Такова повесть усредненной жизни – жизни без определенной духовной цели. Но повесть о человеке, у которого есть такая цель, не может быть поведана в столь простых словах, и результаты его переживаний не будут теми же, хотя сами переживания могут быть похожи. Обычному наблюдателю это несходство может и не бросаться в глаза, но оно заключается в том, что, когда человек, имеющий духовную цель, достигает в своем жизненном цикле точки, где удлинившиеся периоды между радостью и скорбью оставляют ему время и место для размышлений, для пересмотра и усвоения плодов его опыта, он улавливает образ великой цели, стоящей за всеми этими колебаниями, – и понимает, что они необходимы для развития. Он понимает, что когда маятник его жизненных часов уменьшает свой размах, то наступает время покоя и молчания, создавая возможность для пришествия «Святого Духа» – Просветителя, посредством которого одного только раскрываются беспредельные таинства жизни.
Тогда предназначение жизни становится для него очевидным.
Он понимает, что маятник может достичь состояния покоя и равновесия без разрушения часов, и эти часы можно завести вновь по его желанию. Поэтому он тратит свое время и усилия на обретение силы и способности воистину управлять своей собственной жизнью, вместо того чтобы позволять контролировать ее стихийным силам бытия, чувствам и эмоциям.
Со временем он обнаруживает, что сможет лучше послужить миру и самому себе, если сумеет продлить это состояние равновесия неограниченно.

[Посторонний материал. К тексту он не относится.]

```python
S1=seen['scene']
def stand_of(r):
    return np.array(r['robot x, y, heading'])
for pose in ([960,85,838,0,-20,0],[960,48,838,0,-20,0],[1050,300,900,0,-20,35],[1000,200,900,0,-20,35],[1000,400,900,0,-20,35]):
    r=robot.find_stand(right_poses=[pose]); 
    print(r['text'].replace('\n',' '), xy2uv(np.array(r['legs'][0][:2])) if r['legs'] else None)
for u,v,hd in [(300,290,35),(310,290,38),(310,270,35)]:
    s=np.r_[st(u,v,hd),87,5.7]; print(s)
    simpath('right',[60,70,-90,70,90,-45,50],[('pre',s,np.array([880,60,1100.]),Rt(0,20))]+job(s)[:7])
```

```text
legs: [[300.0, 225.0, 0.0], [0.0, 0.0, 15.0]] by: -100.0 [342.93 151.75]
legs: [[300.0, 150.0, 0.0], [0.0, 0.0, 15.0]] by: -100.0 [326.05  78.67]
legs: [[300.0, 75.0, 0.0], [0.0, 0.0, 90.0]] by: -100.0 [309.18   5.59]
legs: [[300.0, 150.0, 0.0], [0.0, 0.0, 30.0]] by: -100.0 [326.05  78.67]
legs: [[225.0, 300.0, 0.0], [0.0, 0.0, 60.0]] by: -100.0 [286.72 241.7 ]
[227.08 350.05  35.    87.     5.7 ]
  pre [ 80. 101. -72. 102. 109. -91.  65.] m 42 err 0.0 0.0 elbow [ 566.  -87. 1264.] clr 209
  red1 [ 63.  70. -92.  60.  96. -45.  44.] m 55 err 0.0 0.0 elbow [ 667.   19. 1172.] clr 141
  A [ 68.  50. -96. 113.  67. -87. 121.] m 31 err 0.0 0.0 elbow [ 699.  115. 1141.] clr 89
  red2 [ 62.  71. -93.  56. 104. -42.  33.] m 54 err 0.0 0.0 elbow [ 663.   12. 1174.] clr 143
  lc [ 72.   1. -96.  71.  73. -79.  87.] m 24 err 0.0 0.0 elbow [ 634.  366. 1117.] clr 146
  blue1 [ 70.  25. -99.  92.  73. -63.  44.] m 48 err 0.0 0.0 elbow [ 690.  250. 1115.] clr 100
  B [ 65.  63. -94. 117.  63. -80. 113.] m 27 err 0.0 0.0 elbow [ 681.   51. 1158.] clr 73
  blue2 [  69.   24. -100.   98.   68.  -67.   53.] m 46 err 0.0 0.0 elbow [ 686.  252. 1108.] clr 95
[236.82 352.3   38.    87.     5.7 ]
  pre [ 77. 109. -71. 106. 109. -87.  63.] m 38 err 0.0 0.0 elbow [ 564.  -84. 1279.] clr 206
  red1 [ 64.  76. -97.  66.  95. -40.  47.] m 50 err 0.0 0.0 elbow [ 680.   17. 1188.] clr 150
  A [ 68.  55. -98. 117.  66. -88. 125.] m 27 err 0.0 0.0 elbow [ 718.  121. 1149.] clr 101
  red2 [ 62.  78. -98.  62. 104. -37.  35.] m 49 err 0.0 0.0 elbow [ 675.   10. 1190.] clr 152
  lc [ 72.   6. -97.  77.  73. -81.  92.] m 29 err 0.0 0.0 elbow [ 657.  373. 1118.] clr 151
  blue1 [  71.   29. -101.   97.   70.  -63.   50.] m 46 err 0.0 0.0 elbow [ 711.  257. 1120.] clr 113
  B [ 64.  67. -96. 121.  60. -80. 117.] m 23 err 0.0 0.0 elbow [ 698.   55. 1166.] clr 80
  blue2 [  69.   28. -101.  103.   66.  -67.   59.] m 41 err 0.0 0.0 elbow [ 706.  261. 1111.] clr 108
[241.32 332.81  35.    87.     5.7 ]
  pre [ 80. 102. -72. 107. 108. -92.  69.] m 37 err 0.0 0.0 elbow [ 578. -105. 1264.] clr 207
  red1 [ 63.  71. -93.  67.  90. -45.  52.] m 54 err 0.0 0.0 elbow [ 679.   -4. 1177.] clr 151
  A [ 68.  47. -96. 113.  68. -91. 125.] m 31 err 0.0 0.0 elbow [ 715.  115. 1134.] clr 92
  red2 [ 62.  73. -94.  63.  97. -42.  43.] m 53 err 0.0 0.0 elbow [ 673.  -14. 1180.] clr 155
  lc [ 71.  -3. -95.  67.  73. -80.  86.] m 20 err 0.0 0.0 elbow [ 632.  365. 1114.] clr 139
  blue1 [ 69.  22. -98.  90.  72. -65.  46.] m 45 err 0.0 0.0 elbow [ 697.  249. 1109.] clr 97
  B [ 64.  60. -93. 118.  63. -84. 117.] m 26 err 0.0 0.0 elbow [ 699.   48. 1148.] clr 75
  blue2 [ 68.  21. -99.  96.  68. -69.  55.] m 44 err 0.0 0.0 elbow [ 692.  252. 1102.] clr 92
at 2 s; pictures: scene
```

Таким образом он передает свою жизненную энергию на высший план бытия, и делает это сознательно, в то время как человек, не имеющий духовной цели, является игрушкой сил, которые контролируют его до самого конца жизни и за ее пределом.
Конечный результат действия определяется мотивом и целью поступка, каковы бы ни были побочные эффекты такого действия. Чем более возвышенна, чем более гуманна и менее эгоистична цель, тем тяжелее будет сражение с парами противоположностей; однако без побед, одержанных в таких битвах, человек никогда не поднялся бы над бездушным животным воплощением, которым он был до инкарнации Сынов Разума.
Поэтому вместо того, чтобы рассматривать пары противоположностей как бессмысленные, жестокие инструменты пыток, изобретенные гневливым Богом, к чему человек склонен, терзаемый муками страдания, ему следует попытаться взглянуть на них со стороны и понять, что они благотворны, необходимы и ведут ко благу.
ПРАВЕДНОСТЬ Урок 160
Когда человек достигает своей полной ментальной и физической зрелости и какой-либо внешний импульс побуждает его пересмотреть и проанализировать все черты, стороны и условия жизни, послужившие инструментами в создании того, что мир именует его успехами – его удовольствия, власть над более слабыми людьми, самопотворство в любой желаемой форме, – что тогда предлагает ему жизнь в качестве основы для неослабных усилий в последующие дни и годы?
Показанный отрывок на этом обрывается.